Es ist eher unwahrscheinlich, dass Löw und Ballack jemals wieder zu ihrem alten Vertrauensverhältnis zurückfinden. Stefan Hermanns über einen Streit, der zehn Tage dauerte und nun zu einem oberflächlich glücklichen Ende kam.

Hurra, es ist vorbei. Zehn Tage lang hat das geneigte Publikum gebannt den vielleicht größten Machtkampf verfolgt, den der deutsche Fußball in der jüngeren Vergangenheit erlebt hat.

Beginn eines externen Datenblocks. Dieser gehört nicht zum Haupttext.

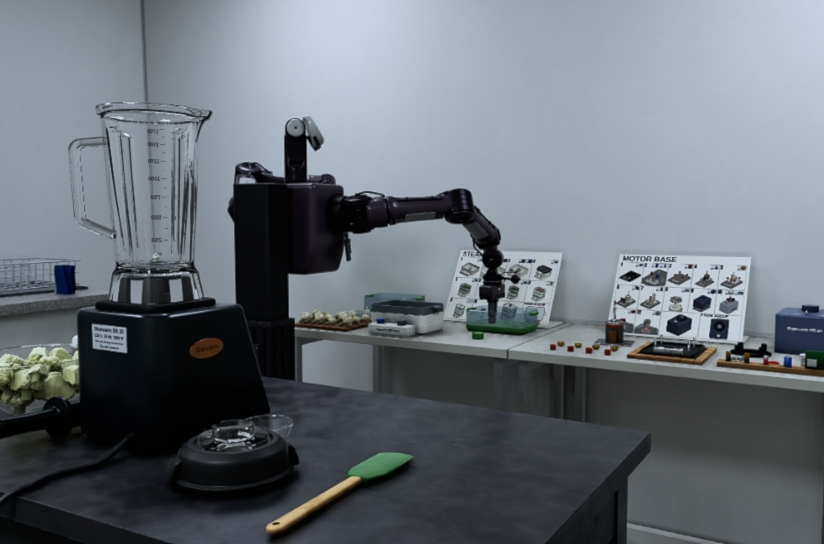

Zehn Tage lang hat es versucht, all die diplomatischen Verwicklungen und taktischen Winkelzüge einigermaßen zu verstehen; zehn Tage lang hat es auf eine Lösung des verzwickten Problems gewartet. Am Donnerstagabend nun sind die Friedensverhandlungen zwischen Michael Ballack und Joachim Löw zu einem glücklichen Ende gekommen. Das Ergebnis von zehn Tagen höchster Aufregung lautet: Es bleibt alles so, wie es war. Michael Ballack spielt weiterhin für die Nationalmannschaft, er darf sogar ihr Kapitän bleiben.

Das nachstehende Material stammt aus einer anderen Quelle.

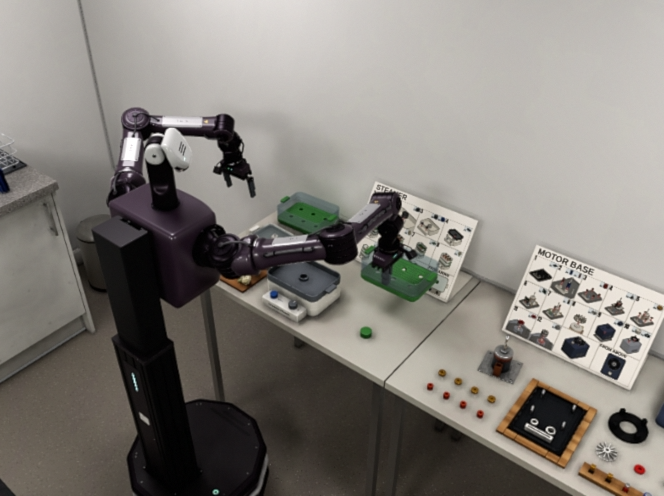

Und wozu dann das Ganze? Die Frage ist nicht unberechtigt, aber sie muss nicht gerade jetzt gestellt werden. Entscheidend ist, dass die Angelegenheit doch noch relativ glimpflich ausgegangen ist – für alle Beteiligten: für Löw, für Ballack und vor allem für den deutschen Fußball. Natürlich besitzt die deutsche Nationalmannschaft auch eine Zukunft nach und ohne Michael Ballack, aber diese Zukunft beginnt erfreulicherweise erst später. Ballack ist auch mit 32 Jahren immer noch der einzige deutsche Fußballer von Weltklasseformat. Die Nationalmannschaft braucht ihn, selbst wenn sie zuletzt zumindest angedeutet hat, dass ihr die Emanzipation von ihrem Kapitän emanzipieren kann.

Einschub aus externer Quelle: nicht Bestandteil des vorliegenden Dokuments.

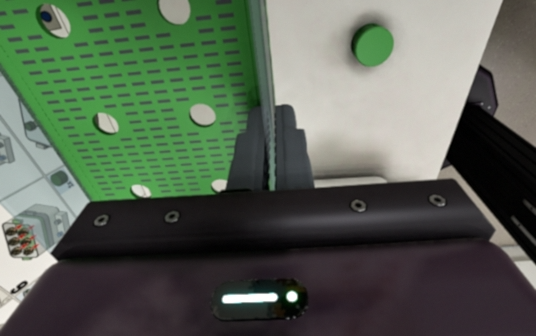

Ein bisschen Pathos muss sein

Um es ein bisschen pathetisch auszudrücken: Der Gewinner des Friedens von Frankfurt ist der deutsche Fußball. Zweiter Sieger, wie es in der Sportberichterstattung so schön heißt, ist Joachim Löw, der seine Autorität nach außen nicht nur gewahrt, sondern offensichtlich sogar gefestigt hat. Denn Löw hat nicht gekuscht, als sein Kapitän massiv Einfluss auf seine Arbeit nehmen wollte. Er hat sich diesem impertinenten Versuch entschieden widersetzt und die Revolte niedergeschlagen. Und Michael Ballack? Wenn es keinen Verlierer geben darf, ist er dritter Sieger, weil ihm nach all seinen Verdiensten um den deutschen Fußball zumindest ein unehrenhafter Abschied aus der Nationalmannschaft erspart geblieben ist. Viel mehr war für ihn in diesem Streit ohnehin nicht mehr zu gewinnen.

Ob der Frieden über den Moment hinaus Bestand haben wird – das ist die eigentlich spannende Frage für die nächsten Monate und Jahre. Dass der Deutsche Fußball-Bund einen kompletten Arbeitstag benötigt hat, um das abschließende Kommuniqué auszuformulieren, lässt darauf schließen, dass die diplomatischen Verhandlungen sich nicht ganz einfach gestaltet haben. Und nach allem, was passiert ist, nach Ballacks Gang an die Öffentlichkeit und dem Inhalt seiner Kritik, ist es ohnehin eher unwahrscheinlich, dass der Bundestrainer und sein Kapitän jemals wieder zu ihrem alten Vertrauensverhältnis zurückfinden. Zumindest aber wissen nun beide Seiten, woran sie sind.